Kesederhanaan bisa ditunjukan meskipun tanpa perlu melakukan kampanye. Justru spontanitas menjadi kunci dalam perebutan suara publik.
Komeng adalah bukti dari sisi lain dunia politik Tanah Air. Normalitas perlahan akan ditinggali oleh masyarakat. Sehingga sesuatu yang baru dan “nyeleneh” bisa menjadi peluru untuk memenangkan kompetisi elektoral.
Komeng menunjukan bahwa menjadi politisi tidak melulu soal glamoritas. Kesederhanaan bisa menjadi pemikat jitu dalam menarik simpati rakyat.
Ini merupakan fenomena unik dalam perhelatan politik Tanah Air. Tidak ada transaksi politik uang, tidak ada kongkalikong kekuasaan, bahkan tidak ada beban ketika tidak dipilih rakyat.
Dari perspektif Komeng bisa dilihat bahwa politisi konvensional hari ini cukup lucu. Menggunakan jalan pintas untuk dapat kekuasaan.

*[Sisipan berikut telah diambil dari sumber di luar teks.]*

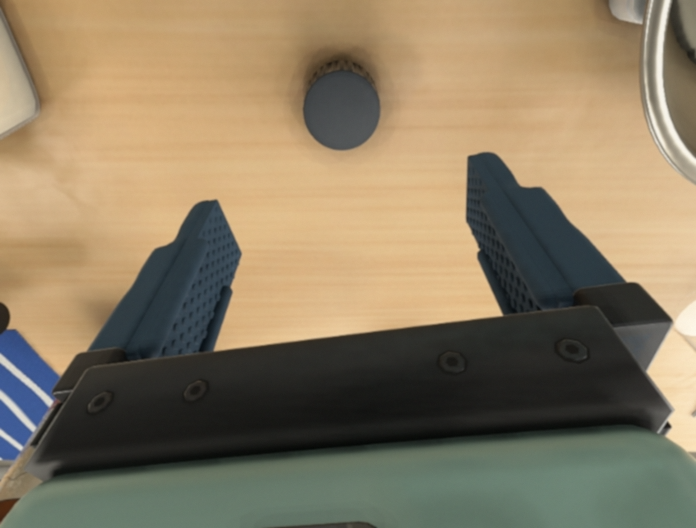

Komeng melakukan sebaliknya tanpa ada pendekatan politik praktis untuk menang kompetisi. Politik tidak selalu saling senggol atau saling curiga seperti anggapan banyak orang. Menjadi anggota Dewan bisa gratis hanya bermodal foto unik.

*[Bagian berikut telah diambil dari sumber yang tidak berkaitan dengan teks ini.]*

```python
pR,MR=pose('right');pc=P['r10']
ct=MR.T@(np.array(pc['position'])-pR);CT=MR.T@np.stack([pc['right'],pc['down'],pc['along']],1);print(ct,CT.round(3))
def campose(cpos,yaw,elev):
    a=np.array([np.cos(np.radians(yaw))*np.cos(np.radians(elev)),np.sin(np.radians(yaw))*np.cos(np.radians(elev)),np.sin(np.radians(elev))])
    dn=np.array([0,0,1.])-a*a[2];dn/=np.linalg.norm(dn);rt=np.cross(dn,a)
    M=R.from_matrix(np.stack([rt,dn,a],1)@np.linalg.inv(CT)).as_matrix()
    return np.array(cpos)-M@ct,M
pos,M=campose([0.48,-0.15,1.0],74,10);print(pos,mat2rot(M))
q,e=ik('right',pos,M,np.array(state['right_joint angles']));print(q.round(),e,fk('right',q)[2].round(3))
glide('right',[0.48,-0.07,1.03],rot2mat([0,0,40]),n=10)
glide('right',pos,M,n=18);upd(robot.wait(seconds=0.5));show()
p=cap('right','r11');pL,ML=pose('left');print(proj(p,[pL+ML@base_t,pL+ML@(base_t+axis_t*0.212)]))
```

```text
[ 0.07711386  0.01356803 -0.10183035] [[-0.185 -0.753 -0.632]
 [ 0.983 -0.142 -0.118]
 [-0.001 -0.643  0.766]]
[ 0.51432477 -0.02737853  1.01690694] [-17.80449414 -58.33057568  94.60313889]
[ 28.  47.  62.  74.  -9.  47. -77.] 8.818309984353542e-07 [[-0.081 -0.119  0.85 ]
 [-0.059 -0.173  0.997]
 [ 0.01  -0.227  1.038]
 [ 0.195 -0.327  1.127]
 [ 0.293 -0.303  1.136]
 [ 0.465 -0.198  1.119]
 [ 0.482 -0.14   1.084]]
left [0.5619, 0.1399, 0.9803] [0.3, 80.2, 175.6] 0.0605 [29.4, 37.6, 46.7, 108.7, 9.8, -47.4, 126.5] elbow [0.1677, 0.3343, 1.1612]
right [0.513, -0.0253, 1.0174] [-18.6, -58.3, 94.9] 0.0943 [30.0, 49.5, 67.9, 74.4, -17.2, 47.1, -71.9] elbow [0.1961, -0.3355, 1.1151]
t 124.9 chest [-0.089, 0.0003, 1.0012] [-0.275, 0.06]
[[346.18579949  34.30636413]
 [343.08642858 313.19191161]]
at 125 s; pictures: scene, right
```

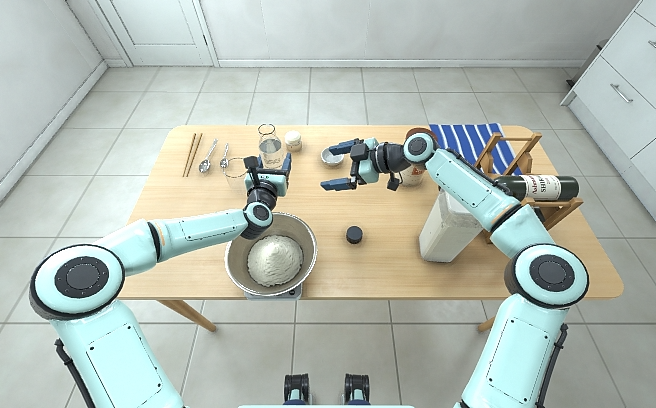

Keterlibatan menjadi seorang legislatif dengan tujuan mewujudkan hari komedi merupakan tujuan mulia.
Setiap politisi selalu memiliki kepentingan apapun bentuknya. Komeng datang dengan “tas kosong”. Tampah beban utang, beban konspirasi, bahkan beban melayani penguasa.
Tidak bisa ditutup kemungkinan bahwa parleman lebih menarik karena dewa komedi sudah di sana. Kebijakan tidak lagi soal kepentingan untuk memenuhi kantong pribadi. Namun berubah menjadi hal baik.
Apalagi nuansa komedi di taruh dalam setiap proses pembuatan keputusan. Sepertinya, negara ini butuh komedian untuk bisa menyampaikan kritik kritis dengan cara sarkasme.
Siapa sangka tas kosong yang dibawa oleh Komeng berdampak besar bagi perolehan suaranya. Publik seperti digugah lebih memilih komedian jadi politisi daripada memilih politisi menjadi komedian di Senayan nanti.
Komeng selalu bikin heboh. Komeng selalu spontan, seperti brand untuk dirinya yang selalu jenaka dalam setiap pertemuan. Namun serius dalam pengambilan keputusan.
Politisi Tanah Air perlu belajar dari komeng bahwa kepentingan dan kekuasaan itu sifatnya sementara. Itu pun hanya 5 tahun.
Hasil pemilu menunjukan Komeng datang dengan tas kosong, tetapi pergi dengan tas berisi penuh suara rakyat. Ini seperti kisah lama ketika kebaikan selalu datang belakangan.
Caleg lain mulai “kepala sakit” dengan sepak terjang Komeng yang hampir tidak ada effort dalam memenangkan kontestasi DPD. Padahal saingannya di dapil Jawa Barat sangat kuat. Bahkan berpendidikan lebih tinggi dan lebih kaya dari Komeng.